Некоторое время я не выдавала своего раздражения, однако даже самая большая выдержка не беспредельна, и в дальнейшем я дала Реджинальду почувствовать мое неудовольствие. Он изо всех сил старался заставить меня смягчиться, но глупа та женщина, что оскорблена и, однако же, поддается на комплименты. В конце концов он ушел рассерженный не меньше, а даже больше моего. Я была совершенно спокойна, он же преисполнен ярости и возмущения. Надо полагать, его гнев в самом скором времени уляжется и, может, исчезнет вовсе, мой же и впредь будет неукротим.

Сейчас он заперся в своих покоях, куда, выйдя от меня, тотчас же направился. Могу вообразить, в какие грустные размышления он погружен! А впрочем, человеческие чувства ведь неисповедимы. Я еще недостаточно успокоилась, чтобы повидать Фредерику. События сегодняшнего дня она забудет нескоро. Она убедится, что напрасно изливала свою израненную любовью душу, что в результате стала всеобщим посмешищем, вызвав крайнее возмущение своей оскорбленной матери.
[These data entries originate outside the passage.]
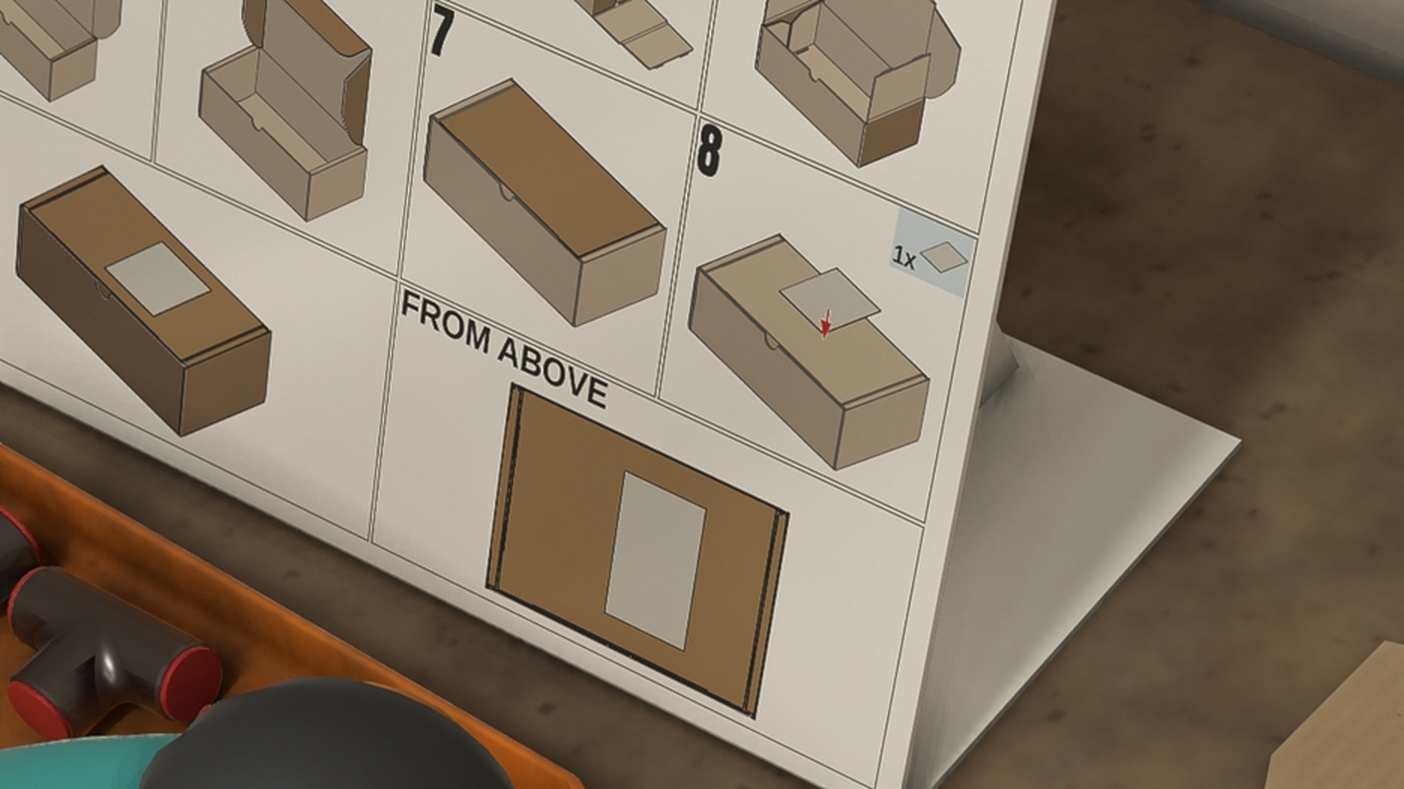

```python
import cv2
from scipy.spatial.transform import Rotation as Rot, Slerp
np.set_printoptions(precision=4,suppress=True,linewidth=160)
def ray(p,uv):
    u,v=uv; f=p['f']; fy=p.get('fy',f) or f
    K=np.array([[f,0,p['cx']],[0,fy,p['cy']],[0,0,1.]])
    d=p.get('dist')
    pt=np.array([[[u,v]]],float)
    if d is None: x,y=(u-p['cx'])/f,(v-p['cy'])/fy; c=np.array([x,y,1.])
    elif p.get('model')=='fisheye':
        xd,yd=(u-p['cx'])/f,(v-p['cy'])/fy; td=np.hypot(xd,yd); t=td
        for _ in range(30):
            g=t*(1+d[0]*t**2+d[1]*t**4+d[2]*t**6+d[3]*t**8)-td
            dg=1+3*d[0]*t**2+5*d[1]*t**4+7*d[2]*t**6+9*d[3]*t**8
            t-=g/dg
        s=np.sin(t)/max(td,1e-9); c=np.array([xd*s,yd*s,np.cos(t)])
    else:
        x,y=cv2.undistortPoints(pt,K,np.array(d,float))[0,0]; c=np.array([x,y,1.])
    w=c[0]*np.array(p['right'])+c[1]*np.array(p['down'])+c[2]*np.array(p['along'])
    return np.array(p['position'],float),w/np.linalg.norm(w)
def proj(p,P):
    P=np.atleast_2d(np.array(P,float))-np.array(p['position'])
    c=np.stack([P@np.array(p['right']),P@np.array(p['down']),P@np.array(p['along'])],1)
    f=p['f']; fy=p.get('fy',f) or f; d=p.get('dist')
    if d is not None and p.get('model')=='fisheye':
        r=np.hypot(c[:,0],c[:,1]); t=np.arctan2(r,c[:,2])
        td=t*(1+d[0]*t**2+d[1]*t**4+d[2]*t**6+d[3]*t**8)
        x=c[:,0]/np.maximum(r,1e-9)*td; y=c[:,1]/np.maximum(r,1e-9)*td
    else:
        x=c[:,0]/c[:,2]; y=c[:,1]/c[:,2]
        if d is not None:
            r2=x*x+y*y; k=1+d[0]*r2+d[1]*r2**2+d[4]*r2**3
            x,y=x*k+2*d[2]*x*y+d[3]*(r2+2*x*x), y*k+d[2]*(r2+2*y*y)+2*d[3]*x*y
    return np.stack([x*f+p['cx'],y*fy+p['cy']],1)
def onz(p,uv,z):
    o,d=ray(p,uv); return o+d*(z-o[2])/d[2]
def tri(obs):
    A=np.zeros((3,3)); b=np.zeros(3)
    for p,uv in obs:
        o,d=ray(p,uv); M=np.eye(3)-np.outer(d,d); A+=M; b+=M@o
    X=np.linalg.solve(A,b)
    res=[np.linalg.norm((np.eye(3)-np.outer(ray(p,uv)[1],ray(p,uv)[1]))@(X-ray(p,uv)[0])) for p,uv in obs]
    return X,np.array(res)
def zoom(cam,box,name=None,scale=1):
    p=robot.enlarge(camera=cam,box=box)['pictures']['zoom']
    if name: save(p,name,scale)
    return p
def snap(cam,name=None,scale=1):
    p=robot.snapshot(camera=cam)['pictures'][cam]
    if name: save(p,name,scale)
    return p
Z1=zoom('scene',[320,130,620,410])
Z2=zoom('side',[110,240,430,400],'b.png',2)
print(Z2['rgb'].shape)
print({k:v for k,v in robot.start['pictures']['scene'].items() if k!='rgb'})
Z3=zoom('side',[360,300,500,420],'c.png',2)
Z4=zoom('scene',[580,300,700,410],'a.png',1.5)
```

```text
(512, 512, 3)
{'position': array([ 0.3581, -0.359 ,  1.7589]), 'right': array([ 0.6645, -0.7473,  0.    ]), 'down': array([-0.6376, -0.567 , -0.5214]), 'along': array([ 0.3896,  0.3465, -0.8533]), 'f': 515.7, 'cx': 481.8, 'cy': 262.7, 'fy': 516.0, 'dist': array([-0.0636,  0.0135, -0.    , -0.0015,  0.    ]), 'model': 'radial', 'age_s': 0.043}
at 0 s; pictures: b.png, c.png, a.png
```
Преданная Вам С. Вернон. Письмо двадцать третье

Миссис Вернон — леди де Курси.

Черчилл.


Позвольте мне от души поздравить Вас, дорогая матушка: история, которая причинила нам столько огорчений, близится к счастливому концу. Наши надежды на успех весьма радужны, и, поскольку все должно завершиться самым благополучным образом, мне искренне жаль, что я делилась с Вами своими опасениями: радость от миновавшей опасности едва ли искупает тяжкие переживания.

Я пребываю в столь возбужденном состоянии, что с трудом держу в руке перо, однако исполнена решимости послать Вам с оказией несколько строк, дабы объяснить то, что, вне всяких сомнений, несказанно Вас удивит, а именно, что Реджинальд возвращается в Парклендс.

Полчаса назад я сидела в гостиной с сэром Джеймсом, как вдруг меня вызывает мой брат. Я сразу поняла: что-то произошло — он раскраснелся, голос у него дрожал. Вы же знаете, матушка, как легко он возбуждается, если происходит что-то для него важное.

«Кэтрин, — сказал он, — я сегодня же возвращаюсь домой. Прости, что уезжаю, но мне пора — давно не видел родителей. Отправляю вперед Джеймса с моими лошадьми, можешь поэтому, если есть письма, передать с ним. Сам же я окажусь дома не раньше среды или четверга, так как должен еще заехать по делам в Лондон. Но прежде чем покинуть Черчилл, — тут он понизил голос и заговорил с еще большим чувством, — я должен тебя кое о чем попросить. Воспрепятствуй тому, чтобы Фредерика Вернон связала свою жизнь с этим Мартином. Он хочет жениться на ней, ее мать всячески этому способствует, она же об этом браке и помыслить не может. Уверяю тебя, я знаю, что говорю. Знаю, что Фредерика ждет не дождется, когда сэр Джеймс отсюда уедет. Она славная девочка и заслуживает лучшей участи. Немедленно с ним распростись. Сам-то он обыкновенный болван, но каковы планы ее матери, дано знать только небесам. Прощай, — добавил он, крепко пожимая мне руку, — не знаю, когда теперь увидимся. Но помни, что я сказал тебе про Фредерику. Ты обязана позаботиться о том, чтобы с ней поступили по справедливости. Она прелестна и очень умна, гораздо умнее, чем мы думали».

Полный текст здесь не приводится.